Loin de tout décryptage malveillant

Il ne sert à rien de remuer les anciens souvenirs et de rester collé aux histoires du passé. Mais c’est le passé qui nous rattrape et c’est le verdict rendu par le tribunal administratif qui a réveillé l’affaire. C’est le président de la République qui a raison et le tribunal a reconnu que lui seul avait le pouvoir de décider de la restitution de l’ancien homme de confiance de Kadhafi, Mahmoud Baghdadi. Et, il se trouve donc que le président a été débordé par le gouvernement. Alors on entend de-ci de-là des voix pour dire qu’afin de calmer l’ire du président, on lui a offert la tête de l’ex-gouverneur de la Banque centrale de Tunisie, Kamel Nabli. Et, on a laissé au président le privilège d’annoncer que nos frères libyens y allaient de leur obole.

La somme peut paraître maigre mais la conjoncture est peu propice. L’économie libyenne ne carbure pas à fond. Et cela dure depuis 2011. Et cette année là, nous n’avons pas ménagé notre hospitalité avec nos frères, voisins et amis. Et bien au-delà de l’hospitalité, c’est l’exception tunisienne que nous saluons ici, car les autorités de l’époque ont eu la délicatesse d’organiser les sessions d’examens pour les jeunes écoliers libyens.
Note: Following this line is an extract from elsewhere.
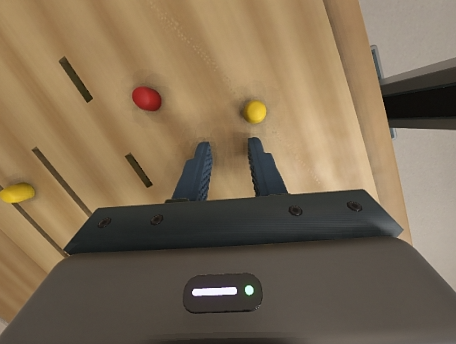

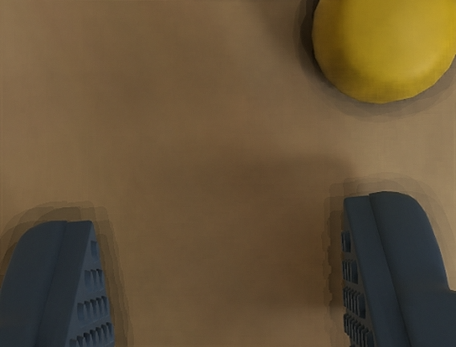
Belle leçon d’amitié. Il ne s’agit pas de la monnayer, mais simplement de la mettre en valeur. Les jeunes libyens se souviendront que c’est dans le besoin qu’on reconnait les siens et qu’au moment de leur rude épreuve, la Tunisie leur a ouvert les bras de fort belle manière. C’est bien cet élément de solidarité effective qui marquera les esprits des deux côtés. Et c’est plus précieux que tout le reste.